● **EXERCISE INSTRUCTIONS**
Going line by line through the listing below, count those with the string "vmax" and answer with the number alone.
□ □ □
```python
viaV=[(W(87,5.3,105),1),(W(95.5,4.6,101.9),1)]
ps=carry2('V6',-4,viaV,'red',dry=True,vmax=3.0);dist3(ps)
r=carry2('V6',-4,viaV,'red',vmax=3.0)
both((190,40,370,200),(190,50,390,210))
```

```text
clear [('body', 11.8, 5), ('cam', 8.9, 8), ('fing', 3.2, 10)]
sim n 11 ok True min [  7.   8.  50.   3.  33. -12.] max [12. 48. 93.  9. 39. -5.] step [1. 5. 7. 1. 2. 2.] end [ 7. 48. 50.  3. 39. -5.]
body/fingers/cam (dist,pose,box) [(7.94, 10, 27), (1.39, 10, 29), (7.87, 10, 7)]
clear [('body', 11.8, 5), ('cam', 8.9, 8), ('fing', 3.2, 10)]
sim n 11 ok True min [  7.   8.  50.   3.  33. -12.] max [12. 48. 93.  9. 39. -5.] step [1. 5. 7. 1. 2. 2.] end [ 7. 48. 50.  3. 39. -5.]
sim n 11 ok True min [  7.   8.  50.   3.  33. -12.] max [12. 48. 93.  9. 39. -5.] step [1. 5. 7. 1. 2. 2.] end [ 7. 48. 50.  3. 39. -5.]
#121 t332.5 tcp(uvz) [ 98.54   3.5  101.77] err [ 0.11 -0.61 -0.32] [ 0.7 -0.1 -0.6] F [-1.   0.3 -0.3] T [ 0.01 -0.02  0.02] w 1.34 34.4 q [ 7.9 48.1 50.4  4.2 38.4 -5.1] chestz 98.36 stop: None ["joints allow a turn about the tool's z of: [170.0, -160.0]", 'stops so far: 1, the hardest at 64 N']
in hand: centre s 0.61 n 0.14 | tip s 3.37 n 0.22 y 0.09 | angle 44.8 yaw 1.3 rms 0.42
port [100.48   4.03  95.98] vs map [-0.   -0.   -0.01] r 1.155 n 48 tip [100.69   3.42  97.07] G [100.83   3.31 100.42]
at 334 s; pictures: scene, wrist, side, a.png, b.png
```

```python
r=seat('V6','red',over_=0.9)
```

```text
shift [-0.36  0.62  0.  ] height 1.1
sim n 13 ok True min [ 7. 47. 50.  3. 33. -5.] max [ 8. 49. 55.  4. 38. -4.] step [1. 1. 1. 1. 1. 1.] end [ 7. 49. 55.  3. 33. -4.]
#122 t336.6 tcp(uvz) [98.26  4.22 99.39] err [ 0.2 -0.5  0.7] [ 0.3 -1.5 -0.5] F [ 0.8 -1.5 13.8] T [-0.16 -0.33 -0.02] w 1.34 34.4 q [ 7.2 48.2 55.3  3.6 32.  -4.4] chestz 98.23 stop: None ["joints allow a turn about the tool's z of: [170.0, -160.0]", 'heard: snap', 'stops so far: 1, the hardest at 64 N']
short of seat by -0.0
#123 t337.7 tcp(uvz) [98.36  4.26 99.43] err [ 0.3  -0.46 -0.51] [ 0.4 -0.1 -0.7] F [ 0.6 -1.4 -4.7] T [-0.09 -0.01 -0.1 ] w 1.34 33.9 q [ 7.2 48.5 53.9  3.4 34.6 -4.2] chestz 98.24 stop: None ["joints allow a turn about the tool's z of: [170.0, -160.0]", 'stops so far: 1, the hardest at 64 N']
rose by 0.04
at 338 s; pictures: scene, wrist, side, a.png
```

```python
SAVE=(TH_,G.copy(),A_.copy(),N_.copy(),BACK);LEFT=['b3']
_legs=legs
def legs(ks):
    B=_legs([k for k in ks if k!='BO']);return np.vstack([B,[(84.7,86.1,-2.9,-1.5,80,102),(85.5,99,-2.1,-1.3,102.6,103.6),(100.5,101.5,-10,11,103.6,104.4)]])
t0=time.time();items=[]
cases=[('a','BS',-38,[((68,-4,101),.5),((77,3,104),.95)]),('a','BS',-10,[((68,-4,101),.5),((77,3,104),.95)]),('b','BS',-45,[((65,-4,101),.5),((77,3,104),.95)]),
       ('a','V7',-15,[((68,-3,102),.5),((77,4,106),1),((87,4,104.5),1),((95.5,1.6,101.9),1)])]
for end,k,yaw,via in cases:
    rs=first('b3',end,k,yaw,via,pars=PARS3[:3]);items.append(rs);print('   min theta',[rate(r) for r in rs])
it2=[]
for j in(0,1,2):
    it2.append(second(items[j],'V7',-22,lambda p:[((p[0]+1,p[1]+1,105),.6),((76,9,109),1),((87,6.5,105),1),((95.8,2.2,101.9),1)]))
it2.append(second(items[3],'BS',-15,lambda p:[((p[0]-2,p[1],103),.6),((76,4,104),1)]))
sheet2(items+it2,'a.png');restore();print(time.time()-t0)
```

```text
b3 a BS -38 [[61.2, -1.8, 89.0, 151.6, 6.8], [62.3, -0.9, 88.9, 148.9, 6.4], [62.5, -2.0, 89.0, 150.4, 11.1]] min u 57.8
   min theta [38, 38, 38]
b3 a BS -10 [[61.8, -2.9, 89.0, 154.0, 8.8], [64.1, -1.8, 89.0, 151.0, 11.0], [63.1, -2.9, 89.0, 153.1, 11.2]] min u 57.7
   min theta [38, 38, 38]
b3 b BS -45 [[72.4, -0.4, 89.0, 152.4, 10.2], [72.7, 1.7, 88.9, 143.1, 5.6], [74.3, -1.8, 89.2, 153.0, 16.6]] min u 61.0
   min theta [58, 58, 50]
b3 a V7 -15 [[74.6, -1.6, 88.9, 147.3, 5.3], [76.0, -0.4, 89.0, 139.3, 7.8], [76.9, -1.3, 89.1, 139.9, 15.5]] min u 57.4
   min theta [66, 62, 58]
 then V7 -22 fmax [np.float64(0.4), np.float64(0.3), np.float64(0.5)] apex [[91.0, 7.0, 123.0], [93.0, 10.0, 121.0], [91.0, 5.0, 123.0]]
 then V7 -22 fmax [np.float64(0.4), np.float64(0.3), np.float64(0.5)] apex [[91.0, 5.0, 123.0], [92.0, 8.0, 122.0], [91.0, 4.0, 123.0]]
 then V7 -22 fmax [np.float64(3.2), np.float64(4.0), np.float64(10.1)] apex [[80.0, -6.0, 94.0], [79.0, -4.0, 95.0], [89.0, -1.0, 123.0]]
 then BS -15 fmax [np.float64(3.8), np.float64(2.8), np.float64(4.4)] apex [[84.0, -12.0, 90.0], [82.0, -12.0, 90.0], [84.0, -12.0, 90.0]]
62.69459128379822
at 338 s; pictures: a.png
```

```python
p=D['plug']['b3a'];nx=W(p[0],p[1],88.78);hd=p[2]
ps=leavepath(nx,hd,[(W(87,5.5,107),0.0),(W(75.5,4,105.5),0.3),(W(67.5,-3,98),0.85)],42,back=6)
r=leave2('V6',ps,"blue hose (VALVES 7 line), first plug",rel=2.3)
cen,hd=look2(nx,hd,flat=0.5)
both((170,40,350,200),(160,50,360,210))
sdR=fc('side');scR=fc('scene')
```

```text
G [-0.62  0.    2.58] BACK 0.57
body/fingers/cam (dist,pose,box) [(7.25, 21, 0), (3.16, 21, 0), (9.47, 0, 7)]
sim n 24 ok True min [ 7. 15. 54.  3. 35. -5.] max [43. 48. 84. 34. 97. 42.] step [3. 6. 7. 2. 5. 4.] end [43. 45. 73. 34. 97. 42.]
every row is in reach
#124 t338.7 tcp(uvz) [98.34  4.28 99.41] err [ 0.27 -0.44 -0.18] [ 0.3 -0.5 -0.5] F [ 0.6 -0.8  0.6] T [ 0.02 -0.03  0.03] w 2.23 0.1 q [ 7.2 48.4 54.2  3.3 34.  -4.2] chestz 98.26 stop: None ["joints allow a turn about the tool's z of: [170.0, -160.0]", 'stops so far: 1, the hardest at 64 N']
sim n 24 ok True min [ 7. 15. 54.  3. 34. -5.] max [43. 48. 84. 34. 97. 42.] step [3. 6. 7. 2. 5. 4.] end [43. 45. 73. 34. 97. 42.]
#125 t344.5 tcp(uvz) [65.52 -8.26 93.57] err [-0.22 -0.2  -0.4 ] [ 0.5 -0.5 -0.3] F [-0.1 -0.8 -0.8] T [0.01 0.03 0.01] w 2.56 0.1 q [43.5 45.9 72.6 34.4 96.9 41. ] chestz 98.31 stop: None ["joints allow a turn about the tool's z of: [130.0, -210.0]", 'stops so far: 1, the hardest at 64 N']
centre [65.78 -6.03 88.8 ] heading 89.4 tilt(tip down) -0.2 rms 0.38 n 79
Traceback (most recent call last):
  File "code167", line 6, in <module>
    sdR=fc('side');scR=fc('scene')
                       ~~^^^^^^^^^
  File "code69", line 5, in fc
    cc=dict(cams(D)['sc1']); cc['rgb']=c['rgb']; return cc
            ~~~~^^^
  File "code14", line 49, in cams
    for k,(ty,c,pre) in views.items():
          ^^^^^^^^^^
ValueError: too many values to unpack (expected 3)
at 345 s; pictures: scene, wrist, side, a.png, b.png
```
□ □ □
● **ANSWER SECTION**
2